UV-Dusche gegen Ablagerungen
Die britischen Forscher haben nun eine Methode getestet, mit der die Ablagerungen auf den Kilogrammprototypen schonend und ohne Abtragen der Metalloberfläche beseitigt werden könnten. „Wir haben diesen Oberflächen im Prinzip einfach ein Sonnenbad verpasst“, erklären die Forscher. Sie bestrahlten Platin-Iridium-Blöcke, die ähnliche Ablagerungen aufwiesen wie die Kilogrammprototypen, mit einer Mischung aus ultravioletter Strahlung und Ozon. Wie sich zeigte, ließen sich die Beläge durch diese Behandlung leicht entfernen.
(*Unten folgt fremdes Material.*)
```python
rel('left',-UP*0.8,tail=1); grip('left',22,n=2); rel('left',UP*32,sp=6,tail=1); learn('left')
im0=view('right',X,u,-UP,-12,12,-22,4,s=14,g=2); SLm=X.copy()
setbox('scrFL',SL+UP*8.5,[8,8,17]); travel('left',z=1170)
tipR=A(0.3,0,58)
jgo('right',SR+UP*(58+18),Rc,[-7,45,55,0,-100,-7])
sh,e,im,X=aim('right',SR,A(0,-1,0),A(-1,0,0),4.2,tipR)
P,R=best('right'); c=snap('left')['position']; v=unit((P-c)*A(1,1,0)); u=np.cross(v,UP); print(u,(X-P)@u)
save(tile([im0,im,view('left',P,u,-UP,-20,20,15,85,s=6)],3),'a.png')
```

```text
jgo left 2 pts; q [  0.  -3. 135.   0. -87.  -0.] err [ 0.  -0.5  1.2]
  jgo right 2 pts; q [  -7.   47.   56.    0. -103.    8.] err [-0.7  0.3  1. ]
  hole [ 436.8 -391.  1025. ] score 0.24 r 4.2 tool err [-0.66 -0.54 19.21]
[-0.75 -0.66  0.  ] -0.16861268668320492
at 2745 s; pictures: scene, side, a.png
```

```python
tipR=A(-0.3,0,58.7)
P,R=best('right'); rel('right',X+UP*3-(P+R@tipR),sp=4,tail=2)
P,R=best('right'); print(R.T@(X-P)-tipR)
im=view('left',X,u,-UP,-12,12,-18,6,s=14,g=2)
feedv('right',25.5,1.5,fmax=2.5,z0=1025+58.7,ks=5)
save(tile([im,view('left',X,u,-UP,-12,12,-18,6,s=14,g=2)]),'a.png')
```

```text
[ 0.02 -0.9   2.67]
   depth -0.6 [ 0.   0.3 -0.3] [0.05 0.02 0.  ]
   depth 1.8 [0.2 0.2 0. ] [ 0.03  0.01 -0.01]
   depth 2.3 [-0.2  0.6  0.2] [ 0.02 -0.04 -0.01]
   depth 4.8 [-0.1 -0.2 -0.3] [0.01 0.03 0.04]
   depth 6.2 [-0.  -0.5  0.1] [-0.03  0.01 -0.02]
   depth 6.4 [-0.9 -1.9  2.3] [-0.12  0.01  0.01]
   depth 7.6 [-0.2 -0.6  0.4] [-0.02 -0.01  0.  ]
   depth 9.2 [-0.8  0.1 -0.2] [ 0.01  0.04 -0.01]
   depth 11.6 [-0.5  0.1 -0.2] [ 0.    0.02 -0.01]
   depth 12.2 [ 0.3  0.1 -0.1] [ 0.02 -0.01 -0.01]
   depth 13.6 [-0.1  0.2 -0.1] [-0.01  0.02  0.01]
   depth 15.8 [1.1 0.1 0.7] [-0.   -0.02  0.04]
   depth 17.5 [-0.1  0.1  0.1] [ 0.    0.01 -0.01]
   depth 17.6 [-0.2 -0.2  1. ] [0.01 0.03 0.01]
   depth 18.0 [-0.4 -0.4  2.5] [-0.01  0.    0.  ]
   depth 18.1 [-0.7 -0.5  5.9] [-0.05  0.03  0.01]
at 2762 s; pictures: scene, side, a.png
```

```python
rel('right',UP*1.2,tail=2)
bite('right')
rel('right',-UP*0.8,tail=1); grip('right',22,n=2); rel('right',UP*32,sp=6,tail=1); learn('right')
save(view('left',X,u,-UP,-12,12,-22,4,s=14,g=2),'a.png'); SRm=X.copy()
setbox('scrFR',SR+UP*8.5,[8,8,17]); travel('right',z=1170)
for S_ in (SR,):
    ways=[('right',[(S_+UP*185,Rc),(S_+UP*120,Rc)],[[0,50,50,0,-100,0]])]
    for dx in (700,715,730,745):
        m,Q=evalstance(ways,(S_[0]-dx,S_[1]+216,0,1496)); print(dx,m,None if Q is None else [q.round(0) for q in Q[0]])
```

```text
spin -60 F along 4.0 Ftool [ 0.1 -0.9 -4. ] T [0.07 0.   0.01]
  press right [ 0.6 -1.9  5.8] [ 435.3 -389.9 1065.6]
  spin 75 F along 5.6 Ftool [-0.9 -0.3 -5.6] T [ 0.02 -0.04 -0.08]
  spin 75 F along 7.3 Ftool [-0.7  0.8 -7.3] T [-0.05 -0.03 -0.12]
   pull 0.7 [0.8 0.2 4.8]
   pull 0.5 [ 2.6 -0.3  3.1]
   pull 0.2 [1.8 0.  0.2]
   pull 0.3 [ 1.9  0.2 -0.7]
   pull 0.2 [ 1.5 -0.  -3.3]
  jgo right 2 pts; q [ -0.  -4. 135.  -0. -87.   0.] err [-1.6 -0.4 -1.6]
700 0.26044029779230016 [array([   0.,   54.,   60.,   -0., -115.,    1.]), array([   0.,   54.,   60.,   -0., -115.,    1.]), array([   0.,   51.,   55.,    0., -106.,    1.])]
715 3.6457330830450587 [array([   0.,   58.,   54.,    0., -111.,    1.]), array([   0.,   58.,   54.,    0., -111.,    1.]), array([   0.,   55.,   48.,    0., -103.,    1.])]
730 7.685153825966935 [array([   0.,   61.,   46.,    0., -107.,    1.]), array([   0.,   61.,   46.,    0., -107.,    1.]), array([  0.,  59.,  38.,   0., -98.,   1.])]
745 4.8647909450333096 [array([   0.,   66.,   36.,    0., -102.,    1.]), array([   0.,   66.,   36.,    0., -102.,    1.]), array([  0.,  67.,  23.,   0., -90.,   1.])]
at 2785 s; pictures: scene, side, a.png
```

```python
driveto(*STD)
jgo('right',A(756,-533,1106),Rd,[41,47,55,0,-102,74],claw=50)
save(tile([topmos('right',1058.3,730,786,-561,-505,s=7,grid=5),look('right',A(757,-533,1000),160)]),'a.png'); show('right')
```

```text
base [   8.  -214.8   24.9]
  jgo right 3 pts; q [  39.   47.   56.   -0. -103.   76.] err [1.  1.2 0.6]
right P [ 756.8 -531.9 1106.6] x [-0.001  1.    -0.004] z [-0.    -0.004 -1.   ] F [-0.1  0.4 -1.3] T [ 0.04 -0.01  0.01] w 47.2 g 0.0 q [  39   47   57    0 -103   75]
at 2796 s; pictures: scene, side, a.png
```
Nachgewiesen haben die Wissenschaftler den Erfolg ihrer Strahlen-Diät mit Hilfe der sogenannten Röntgen-Photoelektronen-Spektroskopie (X-ray photoelectron spectroscopy, XPS). Bei dieser Methode wird ein Gegenstand mit Röntgenstrahlen beschossen. Dies schlägt Elektronen im Material kurzzeitig aus ihrer Bahn. Aus der Art, wie dies geschieht, können die Forscher auf die genaue Zusammensetzung des Materials schließen – ähnlich wie bei einer Tomografie, nur auf atomarer Ebene.
Auf diese Weise konnten Cumpson und Mitautor Naoko Sano belegen, dass die UV-Dusche die kohlenstoffhaltigen Ablagerungen auf der Platin-Iridium-Oberfläche entfernt hatte – ohne dass Metall mit abgetragen wurde. Nach Ansicht der Forscher könnte sich diese Methode daher dazu eignen, den internationalen Kilogramm-Prototyp und seine Kopien wieder auf ein einheitliches Maß zu bringen.